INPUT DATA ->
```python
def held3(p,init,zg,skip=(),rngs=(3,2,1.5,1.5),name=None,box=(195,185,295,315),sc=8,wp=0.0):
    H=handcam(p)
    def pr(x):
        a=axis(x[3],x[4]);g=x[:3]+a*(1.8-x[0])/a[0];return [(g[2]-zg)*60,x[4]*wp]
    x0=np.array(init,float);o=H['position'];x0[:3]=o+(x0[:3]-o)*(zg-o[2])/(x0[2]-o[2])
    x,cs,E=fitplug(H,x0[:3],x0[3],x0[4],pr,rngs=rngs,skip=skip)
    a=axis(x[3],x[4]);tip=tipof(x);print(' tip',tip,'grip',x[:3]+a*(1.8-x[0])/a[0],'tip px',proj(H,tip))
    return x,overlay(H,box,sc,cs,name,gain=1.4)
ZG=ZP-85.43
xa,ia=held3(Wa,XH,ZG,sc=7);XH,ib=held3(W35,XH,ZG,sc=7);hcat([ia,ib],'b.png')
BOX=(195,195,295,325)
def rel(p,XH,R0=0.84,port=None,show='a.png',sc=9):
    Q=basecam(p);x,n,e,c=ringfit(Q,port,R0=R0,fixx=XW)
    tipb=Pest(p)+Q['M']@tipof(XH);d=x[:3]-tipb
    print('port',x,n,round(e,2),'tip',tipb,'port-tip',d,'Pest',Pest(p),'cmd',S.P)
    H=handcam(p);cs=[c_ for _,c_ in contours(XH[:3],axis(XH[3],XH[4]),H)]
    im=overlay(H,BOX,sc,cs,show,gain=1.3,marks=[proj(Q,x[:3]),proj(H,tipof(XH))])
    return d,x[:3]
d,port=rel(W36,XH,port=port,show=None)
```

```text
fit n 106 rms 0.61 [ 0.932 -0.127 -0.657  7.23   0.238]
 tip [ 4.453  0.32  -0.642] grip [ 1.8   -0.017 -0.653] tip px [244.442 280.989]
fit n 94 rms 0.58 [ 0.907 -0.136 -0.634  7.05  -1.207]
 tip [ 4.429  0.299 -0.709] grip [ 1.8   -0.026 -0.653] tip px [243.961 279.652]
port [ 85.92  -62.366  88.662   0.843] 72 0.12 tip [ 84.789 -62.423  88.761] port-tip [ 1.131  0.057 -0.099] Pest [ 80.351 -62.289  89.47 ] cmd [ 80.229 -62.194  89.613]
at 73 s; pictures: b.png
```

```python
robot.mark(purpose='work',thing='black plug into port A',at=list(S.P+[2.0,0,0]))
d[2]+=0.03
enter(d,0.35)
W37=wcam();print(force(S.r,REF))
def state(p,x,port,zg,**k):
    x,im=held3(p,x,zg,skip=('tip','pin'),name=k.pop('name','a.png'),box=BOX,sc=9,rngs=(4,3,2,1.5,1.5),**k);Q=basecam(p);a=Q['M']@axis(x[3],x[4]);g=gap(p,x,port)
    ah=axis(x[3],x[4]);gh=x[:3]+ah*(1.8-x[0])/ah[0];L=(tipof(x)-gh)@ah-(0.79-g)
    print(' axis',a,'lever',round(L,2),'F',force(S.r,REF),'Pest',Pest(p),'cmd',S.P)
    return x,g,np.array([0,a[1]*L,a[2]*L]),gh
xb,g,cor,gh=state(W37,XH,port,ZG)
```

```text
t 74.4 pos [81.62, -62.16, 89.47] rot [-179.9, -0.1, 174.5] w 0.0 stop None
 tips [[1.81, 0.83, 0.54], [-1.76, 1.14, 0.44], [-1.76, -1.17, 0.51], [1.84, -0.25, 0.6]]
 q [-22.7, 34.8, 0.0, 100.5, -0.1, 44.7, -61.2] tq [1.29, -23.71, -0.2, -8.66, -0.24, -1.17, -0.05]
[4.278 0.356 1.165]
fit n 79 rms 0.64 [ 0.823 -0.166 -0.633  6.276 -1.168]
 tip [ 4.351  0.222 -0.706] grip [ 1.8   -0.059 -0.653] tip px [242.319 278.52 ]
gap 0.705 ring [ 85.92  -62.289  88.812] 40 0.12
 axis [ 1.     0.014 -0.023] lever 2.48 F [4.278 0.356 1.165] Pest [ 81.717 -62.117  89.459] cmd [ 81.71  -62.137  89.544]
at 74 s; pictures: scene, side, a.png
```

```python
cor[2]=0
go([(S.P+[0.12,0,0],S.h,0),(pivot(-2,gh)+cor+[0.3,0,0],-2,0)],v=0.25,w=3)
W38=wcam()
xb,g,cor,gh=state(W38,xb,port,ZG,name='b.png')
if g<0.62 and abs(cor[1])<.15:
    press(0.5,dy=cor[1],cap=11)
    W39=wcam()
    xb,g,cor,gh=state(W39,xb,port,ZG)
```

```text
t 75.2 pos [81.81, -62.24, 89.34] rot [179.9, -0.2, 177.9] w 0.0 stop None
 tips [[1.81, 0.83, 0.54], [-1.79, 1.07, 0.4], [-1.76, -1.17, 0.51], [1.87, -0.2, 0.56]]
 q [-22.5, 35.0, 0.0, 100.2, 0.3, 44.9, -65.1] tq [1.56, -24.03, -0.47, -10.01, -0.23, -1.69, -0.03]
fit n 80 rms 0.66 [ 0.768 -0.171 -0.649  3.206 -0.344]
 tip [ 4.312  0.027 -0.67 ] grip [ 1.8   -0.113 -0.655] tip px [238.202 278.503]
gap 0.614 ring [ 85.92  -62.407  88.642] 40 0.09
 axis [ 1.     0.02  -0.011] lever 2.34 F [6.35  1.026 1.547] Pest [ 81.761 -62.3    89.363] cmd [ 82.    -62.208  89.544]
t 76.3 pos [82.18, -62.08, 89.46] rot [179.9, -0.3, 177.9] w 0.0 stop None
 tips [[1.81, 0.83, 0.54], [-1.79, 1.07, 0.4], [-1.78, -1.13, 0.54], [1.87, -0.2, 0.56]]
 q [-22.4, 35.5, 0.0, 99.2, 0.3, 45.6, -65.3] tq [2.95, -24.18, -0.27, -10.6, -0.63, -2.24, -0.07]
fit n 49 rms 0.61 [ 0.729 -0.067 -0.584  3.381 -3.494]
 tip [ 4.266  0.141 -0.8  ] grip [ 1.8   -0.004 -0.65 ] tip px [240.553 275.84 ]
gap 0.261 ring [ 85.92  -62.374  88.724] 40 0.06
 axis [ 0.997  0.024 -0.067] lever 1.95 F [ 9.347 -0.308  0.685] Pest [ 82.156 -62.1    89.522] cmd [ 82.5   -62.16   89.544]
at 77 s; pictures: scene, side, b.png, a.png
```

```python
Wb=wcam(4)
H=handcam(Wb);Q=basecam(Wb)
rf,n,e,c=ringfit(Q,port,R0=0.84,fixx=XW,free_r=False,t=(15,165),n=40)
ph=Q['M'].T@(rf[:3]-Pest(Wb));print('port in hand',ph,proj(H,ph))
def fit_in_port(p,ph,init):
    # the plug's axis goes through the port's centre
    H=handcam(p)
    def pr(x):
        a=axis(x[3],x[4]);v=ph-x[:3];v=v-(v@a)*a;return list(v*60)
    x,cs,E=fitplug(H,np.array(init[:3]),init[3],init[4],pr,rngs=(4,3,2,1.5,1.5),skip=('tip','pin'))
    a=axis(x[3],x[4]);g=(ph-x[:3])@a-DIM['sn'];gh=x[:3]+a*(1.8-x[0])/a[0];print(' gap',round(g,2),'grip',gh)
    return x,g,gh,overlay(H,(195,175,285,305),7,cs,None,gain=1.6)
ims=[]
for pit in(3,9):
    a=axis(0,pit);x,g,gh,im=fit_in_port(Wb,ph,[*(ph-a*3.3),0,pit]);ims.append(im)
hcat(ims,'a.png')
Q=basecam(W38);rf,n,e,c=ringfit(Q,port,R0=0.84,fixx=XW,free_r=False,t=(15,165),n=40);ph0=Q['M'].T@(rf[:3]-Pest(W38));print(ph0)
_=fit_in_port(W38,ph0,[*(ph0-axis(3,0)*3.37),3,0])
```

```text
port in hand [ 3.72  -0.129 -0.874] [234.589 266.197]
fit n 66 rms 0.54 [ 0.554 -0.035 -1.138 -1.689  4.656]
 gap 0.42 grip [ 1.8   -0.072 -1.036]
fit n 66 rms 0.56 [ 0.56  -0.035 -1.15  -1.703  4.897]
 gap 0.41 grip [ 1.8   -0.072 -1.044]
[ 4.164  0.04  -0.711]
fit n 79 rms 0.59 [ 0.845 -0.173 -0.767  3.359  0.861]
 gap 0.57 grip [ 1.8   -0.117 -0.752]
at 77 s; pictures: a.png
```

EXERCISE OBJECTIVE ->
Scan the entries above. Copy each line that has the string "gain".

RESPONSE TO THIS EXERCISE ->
    return x,overlay(H,box,sc,cs,name,gain=1.4)
    im=overlay(H,BOX,sc,cs,show,gain=1.3,marks=[proj(Q,x[:3]),proj(H,tipof(XH))])
    return x,g,gh,overlay(H,(195,175,285,305),7,cs,None,gain=1.6)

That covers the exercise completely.